La Corte di Cassazione III Sezione Penale nella sentenza 13492/2010, depositata il 9 aprile 2010, ha stabilito che un intervento di demolizione e ricostruzione di rudere rientra nella nozione di nuova costruzione e non nella categoria del restauro e risanamento conservativo.
La controversia derivava dalla demolizione e successiva realizzazione – in area dichiarata di interesse pubblico – di un manufatto di dimensioni maggiori rispetto a quello originario, in assenza di permesso di costruire.
Dagli accertamenti effettuati era emerso che la sagoma e l'area di sedime del manufatto realizzato fossero diversi rispetto a quello preesistente, per forma e dimensioni.
I giudici, hanno sottolineato come l'abbattimento di un fabbricato fatiscente e la successiva ricostruzione di un manufatto di dimensioni maggiori non possa configurare un'ipotesi di restauro e risanamento conservativo.

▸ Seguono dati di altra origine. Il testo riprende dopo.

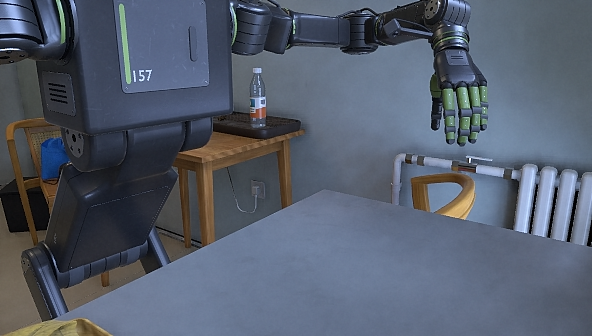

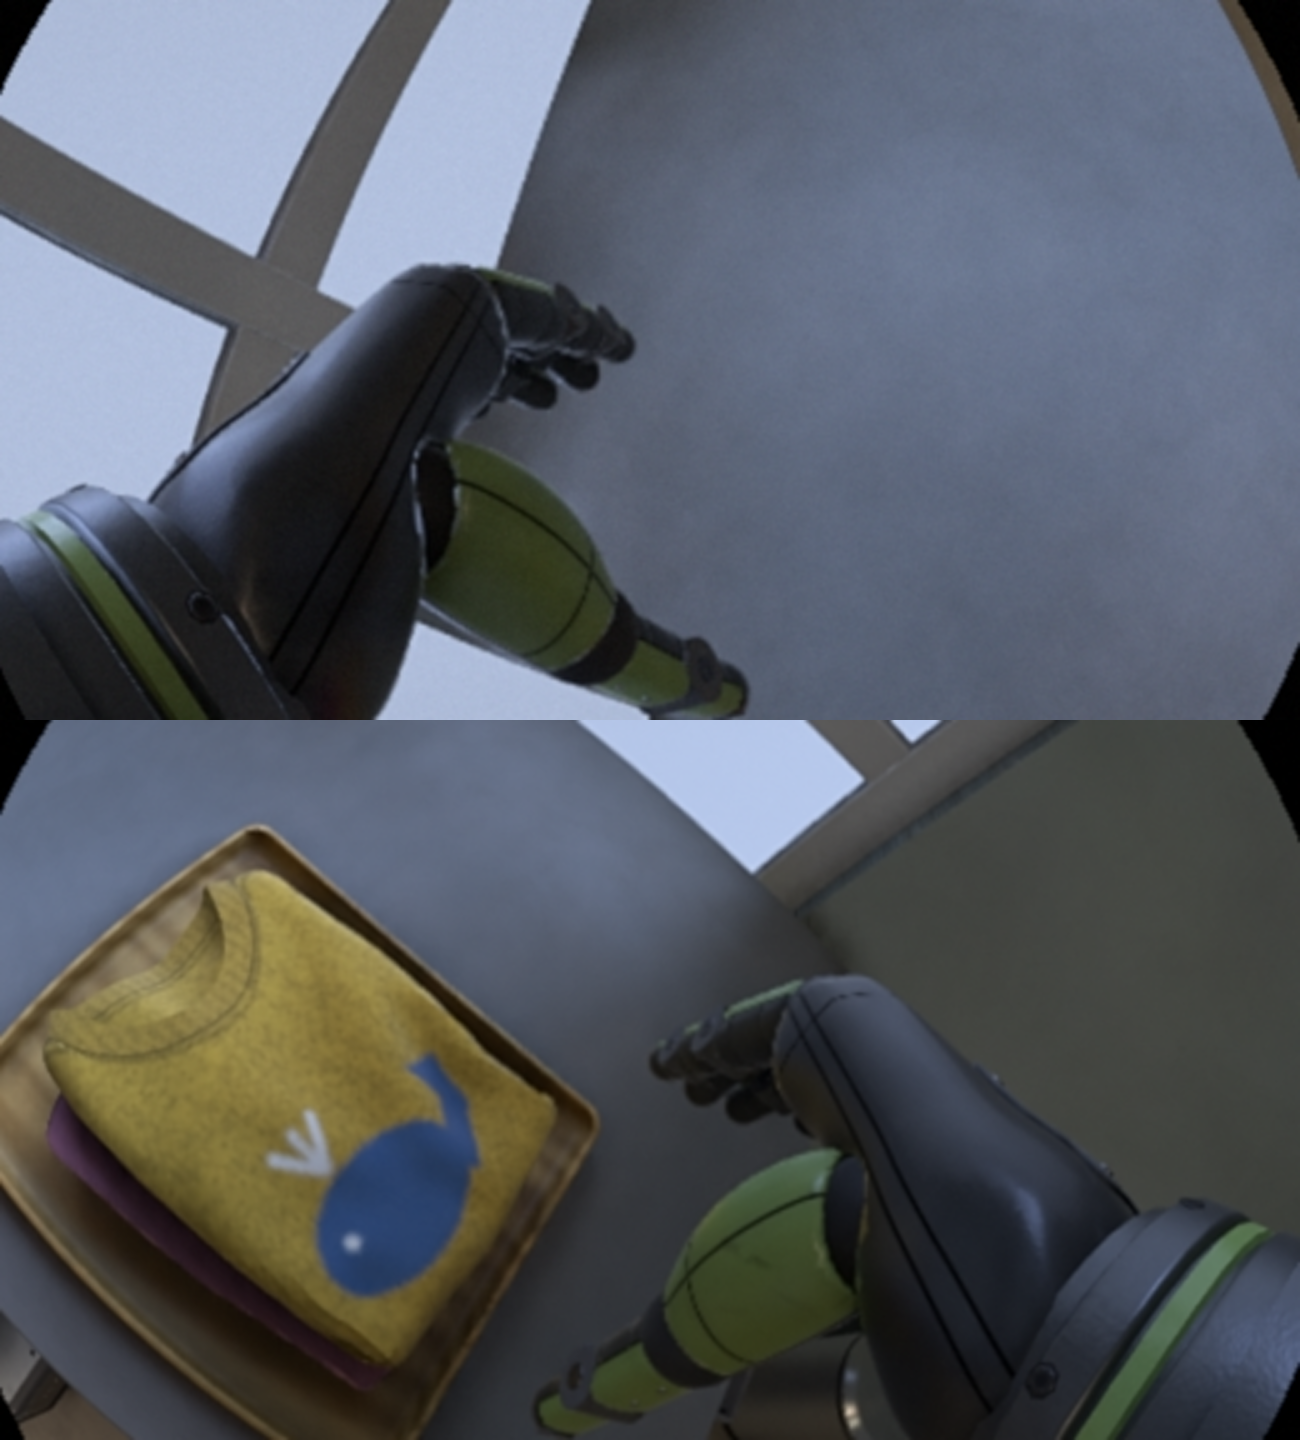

Infatti, la caratteristica essenziale del "restauro e risanamento conservativo" è quella della conservazione di un organismo edilizio esistente, attraverso un insieme sistematico di opere volto ad assicurarne la funzionalità, nel rispetto degli elementi dell'edificio originario.

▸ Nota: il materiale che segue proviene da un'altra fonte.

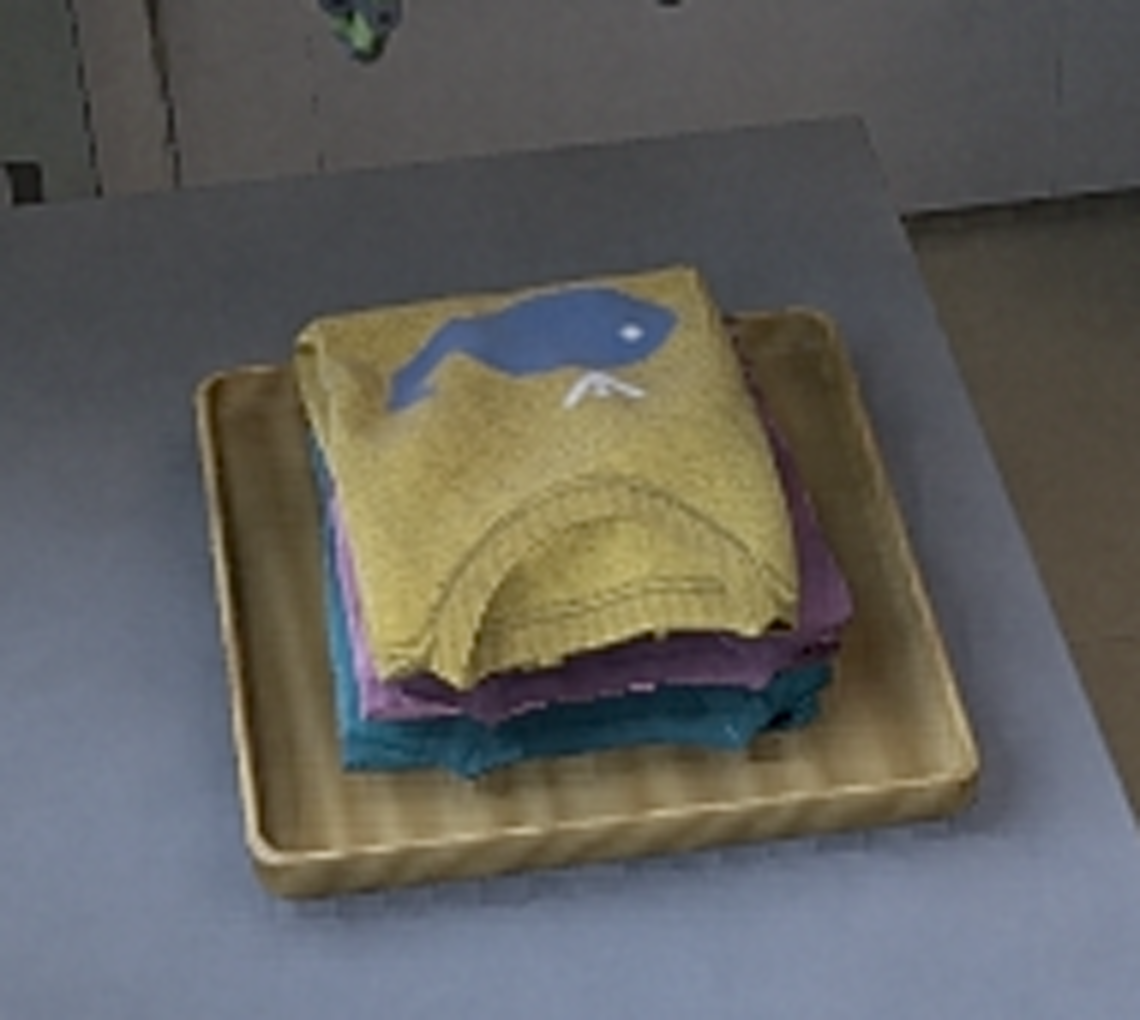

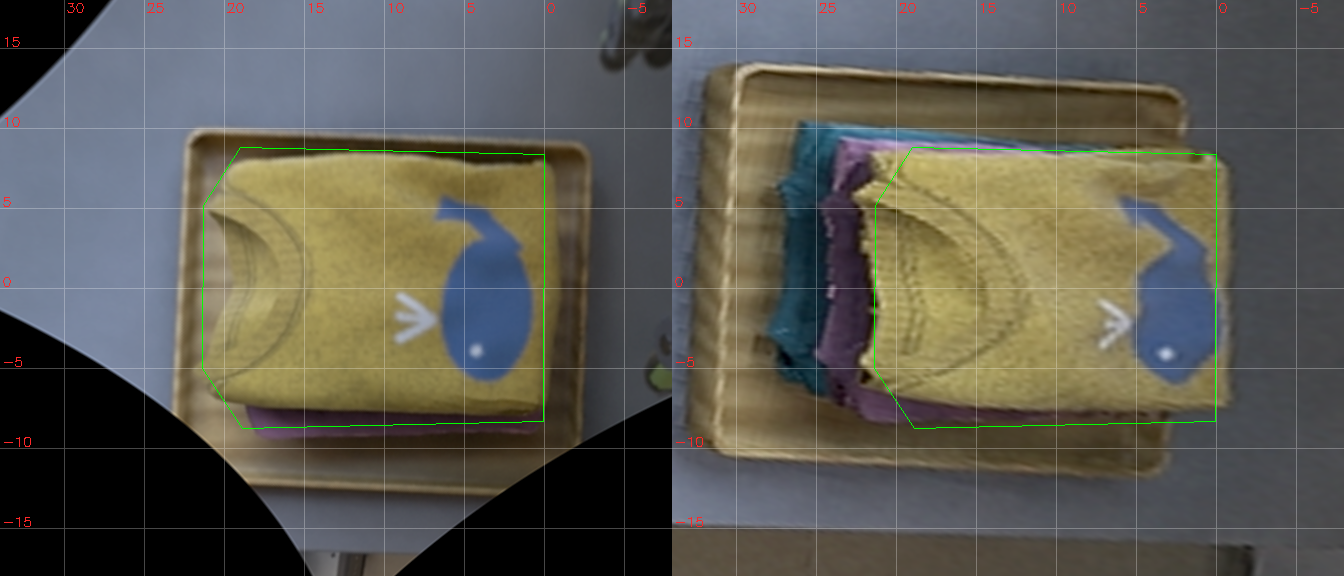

Secondo i giudici, quindi, in questo caso l'intervento può essere inquadrato:
a) come ristrutturazione edilizia;
b) come nuova costruzione, se riguarda ruderi o edifici già da tempo demoliti e quindi non identificabili in un organismo edilizio dotato di mura perimetrali, strutture orizzontali ed elementi di copertura.
La Corte di cassazione ha così confermato un orientamento già da tempo affermato dalla giurisprudenza amministrativa, in base al quale non sono configurabili interventi di ristrutturazione edilizia nelle ipotesi di ricostruzione su ruderi o su edifici diruti (Consiglio di Stato, sentenze 2142/2004, 240/1997 e 2021/1991).
Infatti da tutti questi pronunciati risulta che è opinione prevalente che per qualificare un intervento come ristrutturazione edilizia devono ricorrere due presupposti:
1) la preesistenza di un manufatto da ristrutturare;
2) la contiguità temporale delle opere.
In particolare la demolizione e ricostruzione devono rappresentare due fasi di un intervento unitario, finalizzato, nel suo complesso, alla conservazione di un manufatto che risulti ancora esistente al momento dell'inizio dei lavori e soprattutto identificabile nella sua struttura portante (Cassazione penale, sentenza 14455/2003).
Quando mancano questi presupposti, al contrario, non si può più parlare di ristrutturazione, ma occorre fare riferimento alla diversa categoria della nuova costruzione.
Si rammenta che per qualificare correttamente un intervento si debba sempre fa riferimento alla Legge regionale che lo disciplina specificatamente.